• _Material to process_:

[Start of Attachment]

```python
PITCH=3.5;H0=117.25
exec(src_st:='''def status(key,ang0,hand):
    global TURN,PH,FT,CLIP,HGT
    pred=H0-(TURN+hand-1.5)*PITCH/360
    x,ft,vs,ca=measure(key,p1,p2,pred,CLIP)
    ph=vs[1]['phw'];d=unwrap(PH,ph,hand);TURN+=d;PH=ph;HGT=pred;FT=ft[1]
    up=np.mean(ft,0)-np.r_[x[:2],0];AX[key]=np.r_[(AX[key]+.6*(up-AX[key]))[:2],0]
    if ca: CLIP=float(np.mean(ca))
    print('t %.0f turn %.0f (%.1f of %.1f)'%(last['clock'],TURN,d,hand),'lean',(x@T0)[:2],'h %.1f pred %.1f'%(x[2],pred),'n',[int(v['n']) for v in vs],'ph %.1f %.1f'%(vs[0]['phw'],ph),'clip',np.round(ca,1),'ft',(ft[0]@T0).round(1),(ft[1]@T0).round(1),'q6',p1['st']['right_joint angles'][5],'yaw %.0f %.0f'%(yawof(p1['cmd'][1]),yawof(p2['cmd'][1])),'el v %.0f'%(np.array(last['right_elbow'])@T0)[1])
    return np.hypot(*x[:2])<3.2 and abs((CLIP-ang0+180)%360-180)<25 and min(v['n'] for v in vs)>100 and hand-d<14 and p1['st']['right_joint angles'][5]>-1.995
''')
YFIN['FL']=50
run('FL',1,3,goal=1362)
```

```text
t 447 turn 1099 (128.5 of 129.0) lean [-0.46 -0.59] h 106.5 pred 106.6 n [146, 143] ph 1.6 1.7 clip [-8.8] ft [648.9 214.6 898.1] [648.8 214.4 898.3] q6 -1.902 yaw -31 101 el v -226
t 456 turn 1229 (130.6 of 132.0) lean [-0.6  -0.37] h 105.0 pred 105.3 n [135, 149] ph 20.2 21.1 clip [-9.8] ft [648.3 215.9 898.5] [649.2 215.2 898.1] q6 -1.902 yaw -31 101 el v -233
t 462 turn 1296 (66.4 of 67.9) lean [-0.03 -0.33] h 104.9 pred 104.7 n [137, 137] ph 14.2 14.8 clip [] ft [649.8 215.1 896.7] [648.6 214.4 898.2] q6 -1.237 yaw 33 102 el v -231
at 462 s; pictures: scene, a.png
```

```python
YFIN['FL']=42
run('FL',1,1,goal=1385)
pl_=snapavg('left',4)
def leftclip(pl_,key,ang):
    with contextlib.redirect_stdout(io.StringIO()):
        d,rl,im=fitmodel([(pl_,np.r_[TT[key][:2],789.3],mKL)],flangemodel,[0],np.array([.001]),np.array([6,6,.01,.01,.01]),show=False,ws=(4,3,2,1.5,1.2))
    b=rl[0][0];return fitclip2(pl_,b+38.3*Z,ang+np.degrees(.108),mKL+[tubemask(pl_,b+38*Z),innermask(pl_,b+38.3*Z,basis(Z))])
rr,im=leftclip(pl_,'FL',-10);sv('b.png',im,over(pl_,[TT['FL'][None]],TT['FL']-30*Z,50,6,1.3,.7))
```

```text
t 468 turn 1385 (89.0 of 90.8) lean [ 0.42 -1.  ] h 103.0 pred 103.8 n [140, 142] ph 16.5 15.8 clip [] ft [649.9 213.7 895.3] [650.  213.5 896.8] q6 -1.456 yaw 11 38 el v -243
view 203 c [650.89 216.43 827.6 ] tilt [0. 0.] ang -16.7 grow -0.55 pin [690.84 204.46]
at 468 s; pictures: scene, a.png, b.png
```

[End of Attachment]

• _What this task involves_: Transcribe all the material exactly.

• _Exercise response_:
```python
PITCH=3.5;H0=117.25
exec(src_st:='''def status(key,ang0,hand):
    global TURN,PH,FT,CLIP,HGT
    pred=H0-(TURN+hand-1.5)*PITCH/360
    x,ft,vs,ca=measure(key,p1,p2,pred,CLIP)
    ph=vs[1]['phw'];d=unwrap(PH,ph,hand);TURN+=d;PH=ph;HGT=pred;FT=ft[1]
    up=np.mean(ft,0)-np.r_[x[:2],0];AX[key]=np.r_[(AX[key]+.6*(up-AX[key]))[:2],0]
    if ca: CLIP=float(np.mean(ca))
    print('t %.0f turn %.0f (%.1f of %.1f)'%(last['clock'],TURN,d,hand),'lean',(x@T0)[:2],'h %.1f pred %.1f'%(x[2],pred),'n',[int(v['n']) for v in vs],'ph %.1f %.1f'%(vs[0]['phw'],ph),'clip',np.round(ca,1),'ft',(ft[0]@T0).round(1),(ft[1]@T0).round(1),'q6',p1['st']['right_joint angles'][5],'yaw %.0f %.0f'%(yawof(p1['cmd'][1]),yawof(p2['cmd'][1])),'el v %.0f'%(np.array(last['right_elbow'])@T0)[1])
    return np.hypot(*x[:2])<3.2 and abs((CLIP-ang0+180)%360-180)<25 and min(v['n'] for v in vs)>100 and hand-d<14 and p1['st']['right_joint angles'][5]>-1.995
''')
YFIN['FL']=50
run('FL',1,3,goal=1362)
```

```text
t 447 turn 1099 (128.5 of 129.0) lean [-0.46 -0.59] h 106.5 pred 106.6 n [146, 143] ph 1.6 1.7 clip [-8.8] ft [648.9 214.6 898.1] [648.8 214.4 898.3] q6 -1.902 yaw -31 101 el v -226
t 456 turn 1229 (130.6 of 132.0) lean [-0.6  -0.37] h 105.0 pred 105.3 n [135, 149] ph 20.2 21.1 clip [-9.8] ft [648.3 215.9 898.5] [649.2 215.2 898.1] q6 -1.902 yaw -31 101 el v -233
t 462 turn 1296 (66.4 of 67.9) lean [-0.03 -0.33] h 104.9 pred 104.7 n [137, 137] ph 14.2 14.8 clip [] ft [649.8 215.1 896.7] [648.6 214.4 898.2] q6 -1.237 yaw 33 102 el v -231
at 462 s; pictures: scene, a.png
```

```python
YFIN['FL']=42
run('FL',1,1,goal=1385)
pl_=snapavg('left',4)
def leftclip(pl_,key,ang):
    with contextlib.redirect_stdout(io.StringIO()):
        d,rl,im=fitmodel([(pl_,np.r_[TT[key][:2],789.3],mKL)],flangemodel,[0],np.array([.001]),np.array([6,6,.01,.01,.01]),show=False,ws=(4,3,2,1.5,1.2))
    b=rl[0][0];return fitclip2(pl_,b+38.3*Z,ang+np.degrees(.108),mKL+[tubemask(pl_,b+38*Z),innermask(pl_,b+38.3*Z,basis(Z))])
rr,im=leftclip(pl_,'FL',-10);sv('b.png',im,over(pl_,[TT['FL'][None]],TT['FL']-30*Z,50,6,1.3,.7))
```

```text
t 468 turn 1385 (89.0 of 90.8) lean [ 0.42 -1.  ] h 103.0 pred 103.8 n [140, 142] ph 16.5 15.8 clip [] ft [649.9 213.7 895.3] [650.  213.5 896.8] q6 -1.456 yaw 11 38 el v -243
view 203 c [650.89 216.43 827.6 ] tilt [0. 0.] ang -16.7 grow -0.55 pin [690.84 204.46]
at 468 s; pictures: scene, a.png, b.png
```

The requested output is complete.